Presiden menekankan bahwa rakyat Indonesia mendambakan kehidupan yang tentram, harmonis, serta kepemimpinan yang adil dan jujur.
“Mereka berharap bahkan mendambakan pemimpin yang baik, adil, dan jujur. Pemimpin yang bekerja untuk kepentingan seluruh rakyat, bukan segelintir orang. Rakyat juga tidak menyukai pemimpin yang hanya memajukan kepentingan pribadinya,” ujar Presiden Prabowo di Sentul International Convention Center (SICC), Kabupaten Bogor, Jawa Barat, Senin (2/2/2026).
Presiden juga menyampaikan bahwa momen rakornas menjadi kesempatan penting untuk memperkuat konsolidasi pemerintahan nasional.
“Hari ini bagi saya adalah kesempatan yang sangat baik.

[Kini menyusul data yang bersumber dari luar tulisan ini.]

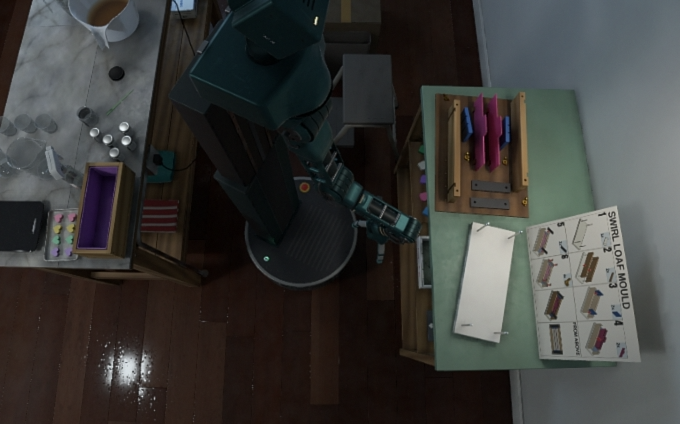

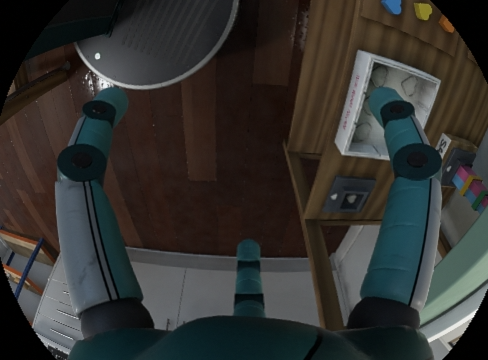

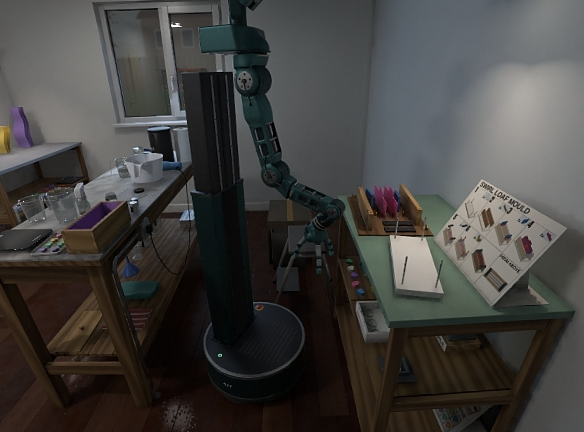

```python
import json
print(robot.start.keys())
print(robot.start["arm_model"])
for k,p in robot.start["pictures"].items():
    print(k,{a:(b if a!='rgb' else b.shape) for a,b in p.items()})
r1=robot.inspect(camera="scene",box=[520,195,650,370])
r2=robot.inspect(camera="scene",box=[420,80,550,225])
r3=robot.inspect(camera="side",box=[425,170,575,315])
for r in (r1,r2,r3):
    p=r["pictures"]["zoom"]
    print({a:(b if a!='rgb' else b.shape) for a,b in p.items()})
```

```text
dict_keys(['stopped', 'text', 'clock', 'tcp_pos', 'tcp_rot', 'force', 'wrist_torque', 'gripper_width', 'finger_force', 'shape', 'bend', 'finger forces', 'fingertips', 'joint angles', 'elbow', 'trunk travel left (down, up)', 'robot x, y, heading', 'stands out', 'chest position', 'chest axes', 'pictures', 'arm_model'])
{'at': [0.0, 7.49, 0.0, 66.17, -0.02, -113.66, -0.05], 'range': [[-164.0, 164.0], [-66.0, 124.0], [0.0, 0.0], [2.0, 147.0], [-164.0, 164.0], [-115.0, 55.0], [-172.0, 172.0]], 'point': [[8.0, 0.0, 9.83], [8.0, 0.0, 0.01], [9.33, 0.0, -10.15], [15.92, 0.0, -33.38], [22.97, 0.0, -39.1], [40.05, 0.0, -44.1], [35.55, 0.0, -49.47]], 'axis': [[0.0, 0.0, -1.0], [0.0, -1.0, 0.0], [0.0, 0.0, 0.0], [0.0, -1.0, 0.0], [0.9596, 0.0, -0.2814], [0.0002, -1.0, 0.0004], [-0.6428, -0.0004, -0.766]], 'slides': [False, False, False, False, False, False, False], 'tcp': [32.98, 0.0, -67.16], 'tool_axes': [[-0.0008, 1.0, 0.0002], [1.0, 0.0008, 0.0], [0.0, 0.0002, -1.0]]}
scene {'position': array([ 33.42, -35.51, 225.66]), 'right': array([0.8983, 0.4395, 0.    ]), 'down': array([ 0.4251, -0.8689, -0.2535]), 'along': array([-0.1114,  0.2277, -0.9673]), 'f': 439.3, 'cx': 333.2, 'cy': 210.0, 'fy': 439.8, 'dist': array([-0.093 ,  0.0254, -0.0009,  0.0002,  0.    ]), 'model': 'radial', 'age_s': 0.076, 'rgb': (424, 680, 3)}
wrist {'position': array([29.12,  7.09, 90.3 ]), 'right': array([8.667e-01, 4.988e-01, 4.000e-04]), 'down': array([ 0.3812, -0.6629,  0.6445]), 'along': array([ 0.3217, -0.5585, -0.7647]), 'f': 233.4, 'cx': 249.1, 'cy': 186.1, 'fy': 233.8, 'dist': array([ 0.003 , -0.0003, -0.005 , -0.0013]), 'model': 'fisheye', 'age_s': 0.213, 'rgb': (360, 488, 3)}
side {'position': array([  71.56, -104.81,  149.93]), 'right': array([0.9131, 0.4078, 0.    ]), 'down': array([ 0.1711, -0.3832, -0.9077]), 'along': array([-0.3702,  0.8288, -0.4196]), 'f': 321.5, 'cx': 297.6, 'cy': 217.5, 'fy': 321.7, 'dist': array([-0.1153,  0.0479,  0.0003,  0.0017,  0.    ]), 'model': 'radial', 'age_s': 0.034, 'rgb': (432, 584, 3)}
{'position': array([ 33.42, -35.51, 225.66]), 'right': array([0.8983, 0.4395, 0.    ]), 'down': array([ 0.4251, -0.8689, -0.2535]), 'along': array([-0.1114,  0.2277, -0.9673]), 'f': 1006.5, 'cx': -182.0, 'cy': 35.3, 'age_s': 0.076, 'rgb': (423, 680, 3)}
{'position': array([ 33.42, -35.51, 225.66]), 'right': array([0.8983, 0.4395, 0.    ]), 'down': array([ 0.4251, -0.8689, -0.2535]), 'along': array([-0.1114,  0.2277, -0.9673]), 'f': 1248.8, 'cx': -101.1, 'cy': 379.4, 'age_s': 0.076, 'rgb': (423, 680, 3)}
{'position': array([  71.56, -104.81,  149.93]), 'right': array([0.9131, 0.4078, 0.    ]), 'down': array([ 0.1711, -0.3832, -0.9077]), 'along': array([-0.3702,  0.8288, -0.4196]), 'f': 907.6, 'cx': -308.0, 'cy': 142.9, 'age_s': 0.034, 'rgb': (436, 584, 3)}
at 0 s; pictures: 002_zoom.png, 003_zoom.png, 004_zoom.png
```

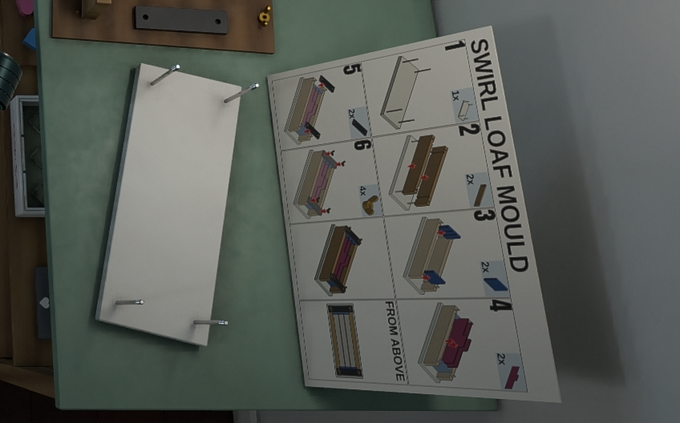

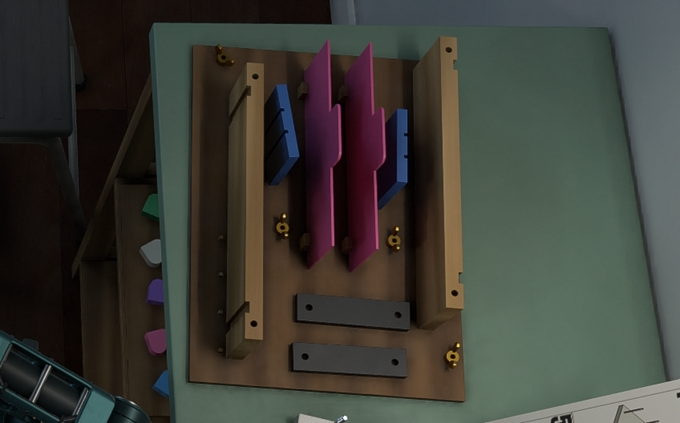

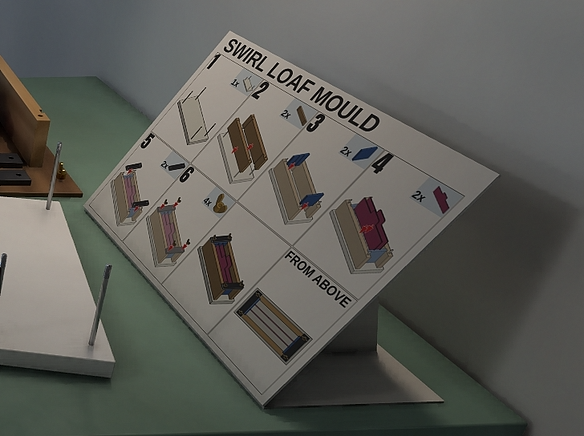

Saya bisa bertatap muka dengan hampir 99 persen jajaran pemerintahan Republik Indonesia, dari tingkat pusat hingga daerah,” katanya.
Dalam arahannya, Presiden menyinggung pandangan sebagian pihak yang kerap menyebut Indonesia sebagai the impossible nation. Menurutnya, anggapan tersebut justru menuntut kepemimpinan yang waspada, memahami situasi, serta berlandaskan pengetahuan dan kesadaran akan sejarah bangsa.
“Kita harus menjadi pemimpin yang mengerti sejarah kita, latar belakang bangsa, sejarah Nusantara, sejarah daerah-daerah, dari Sabang sampai Merauke,” tegasnya.
Presiden menegaskan bahwa Indonesia dibangun di atas pengorbanan besar rakyat. Oleh karena itu, setiap pemimpin wajib mengabdikan diri sepenuhnya untuk kepentingan bangsa dan negara.
“Negara yang sekarang ada dalam kendali kita dibangun atas pengorbanan rakyat yang sangat besar. Karena itu, kita tidak boleh lupa bahwa keberadaan kita adalah untuk berbakti dan mengabdi kepada rakyat. Ini mudah diucapkan, tetapi harus dibuktikan,” pungkas Presiden.